HEETSHL - Hospital de Emergência e Trauma Senador Humberto Lucena (PB) — Prova 2020
Leia as alternativas e em seguida marque a(s) que considerar CORRETAS. I - O uso de progesterona em pacientes com história prévia de Trabalho de Parto Prematuro espontâneo reduz o número de partos antes de 37 semanas, apesar do mecanismo de ação ainda ser incerto. II - A medida longitudinal do colo uterino entre 24 e 28 semanas mostrou-se inversamente proporcional ao risco de trabalho de parto prematuro (TPP), quando seu comprimento é menor que 25 mm. III - Os betamiméticos, em particular a ritodrina, mostraram-se mais efetivos no retardamento do trabalho de parto prematuro em relação à nifedipina, assim como possuem menos efeitos colaterais, sendo, portanto, as drogas de escolha. IV - O sulfato de magnésio está indicado para neuroproteção fetal em toda gestação que for interrompida entre 24 semanas e 31 semanas e 6 dias. V - A ultrassonografia com a medida do volume do líquido amniótico pela técnica do maior bolsão ou dos quatro quadrantes (ILA) constitui o melhor método para diagnóstico da amniorrexe prematura.
Progesterona e colo curto <25mm são preditores/preventivos TPP; Sulfato Mg para neuroproteção fetal 24-31s6d.
A progesterona é eficaz na redução do risco de Trabalho de Parto Prematuro (TPP) em pacientes com história prévia ou colo uterino curto. A medida do colo uterino é um importante preditor de TPP. O sulfato de magnésio é a droga de escolha para neuroproteção fetal em gestações interrompidas entre 24 semanas e 31 semanas e 6 dias, devido à sua capacidade de reduzir o risco de paralisia cerebral.

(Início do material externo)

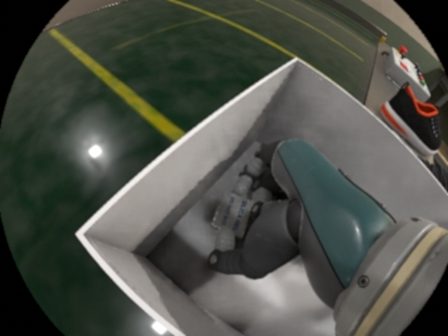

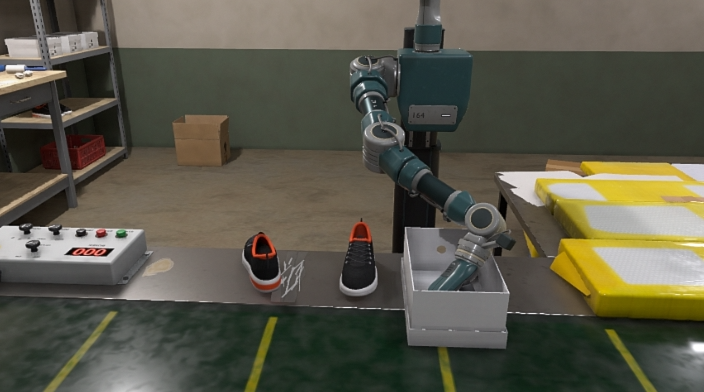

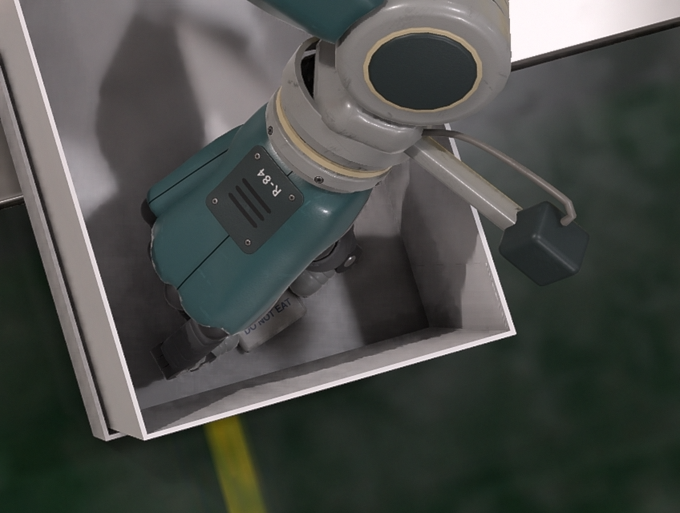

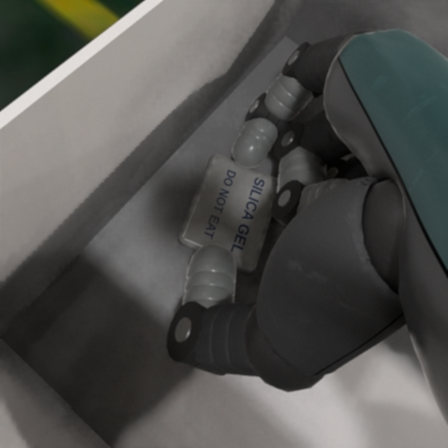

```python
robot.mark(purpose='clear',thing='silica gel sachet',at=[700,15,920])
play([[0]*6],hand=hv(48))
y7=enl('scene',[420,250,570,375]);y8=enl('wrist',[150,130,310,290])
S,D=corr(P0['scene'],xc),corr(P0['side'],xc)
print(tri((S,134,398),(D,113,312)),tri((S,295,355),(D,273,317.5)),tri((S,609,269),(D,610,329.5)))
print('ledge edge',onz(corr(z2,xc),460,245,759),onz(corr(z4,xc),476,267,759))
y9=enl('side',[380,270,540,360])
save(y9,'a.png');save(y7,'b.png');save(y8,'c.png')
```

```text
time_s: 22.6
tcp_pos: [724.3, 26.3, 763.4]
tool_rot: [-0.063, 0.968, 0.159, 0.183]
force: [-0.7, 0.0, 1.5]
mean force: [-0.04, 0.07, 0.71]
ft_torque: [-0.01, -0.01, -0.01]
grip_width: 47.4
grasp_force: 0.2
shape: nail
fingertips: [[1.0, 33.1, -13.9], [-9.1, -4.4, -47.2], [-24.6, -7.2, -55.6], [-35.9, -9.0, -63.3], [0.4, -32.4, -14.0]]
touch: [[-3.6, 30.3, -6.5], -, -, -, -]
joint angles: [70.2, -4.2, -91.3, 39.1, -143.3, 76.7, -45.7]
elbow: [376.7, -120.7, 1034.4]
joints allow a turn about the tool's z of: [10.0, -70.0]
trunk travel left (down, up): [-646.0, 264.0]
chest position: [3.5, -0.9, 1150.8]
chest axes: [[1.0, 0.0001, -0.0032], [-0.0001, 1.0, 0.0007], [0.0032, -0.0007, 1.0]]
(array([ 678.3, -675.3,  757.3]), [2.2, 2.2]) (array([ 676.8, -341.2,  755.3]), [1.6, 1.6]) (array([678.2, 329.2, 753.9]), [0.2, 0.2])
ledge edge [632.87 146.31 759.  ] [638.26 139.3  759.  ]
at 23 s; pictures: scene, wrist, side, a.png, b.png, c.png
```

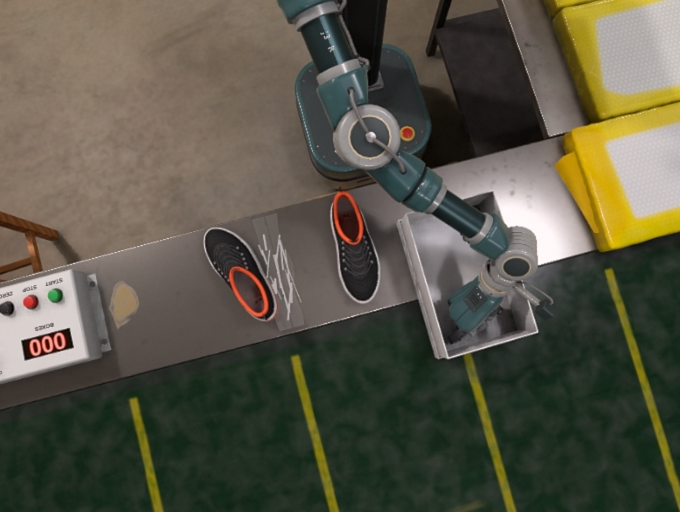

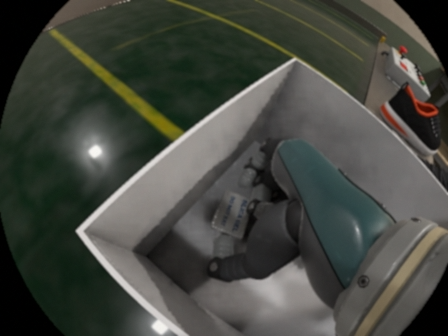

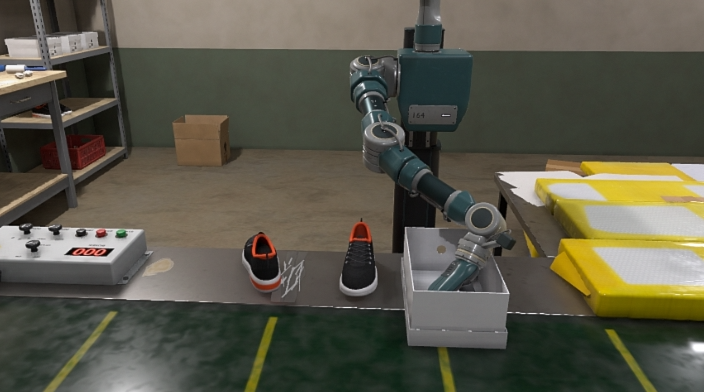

O Trabalho de Parto Prematuro (TPP) é uma das principais causas de morbimortalidade neonatal, sendo um desafio significativo na obstetrícia. A identificação de fatores de risco e a implementação de estratégias preventivas são cruciais. A progesterona tem se mostrado eficaz na redução do risco de TPP em populações selecionadas, como gestantes com história prévia de parto prematuro ou com colo uterino curto detectado por ultrassonografia. A medida do colo uterino, portanto, é uma ferramenta diagnóstica e preditiva valiosa. No manejo do TPP, a tocolise visa prolongar a gestação para permitir a administração de corticoesteroides para maturação pulmonar fetal e, quando indicado, sulfato de magnésio para neuroproteção. Os betamiméticos, embora eficazes, são menos preferíveis que a nifedipina devido ao seu perfil de efeitos colaterais. A neuroproteção fetal com sulfato de magnésio é uma intervenção comprovada que melhora os desfechos neurológicos em prematuros extremos. O diagnóstico de amniorrexe prematura, por sua vez, é primariamente clínico, com a ultrassonografia sendo útil para avaliar o volume de líquido amniótico, mas não como método diagnóstico principal.
A progesterona, administrada em pacientes com história prévia de TPP espontâneo ou com colo uterino curto, demonstrou reduzir significativamente o risco de partos antes de 37 semanas. Seu mecanismo de ação exato ainda é incerto, mas envolve a manutenção da quiescência uterina.
O sulfato de magnésio é indicado para neuroproteção fetal em gestações que serão interrompidas entre 24 semanas e 31 semanas e 6 dias. Sua administração reduz o risco de paralisia cerebral e outras morbidades neurológicas em recém-nascidos prematuros.
A medida longitudinal do colo uterino por ultrassonografia transvaginal, especialmente entre 24 e 28 semanas, é um forte preditor de TPP. Um comprimento menor que 25 mm está inversamente relacionado ao risco de TPP, indicando a necessidade de intervenções preventivas.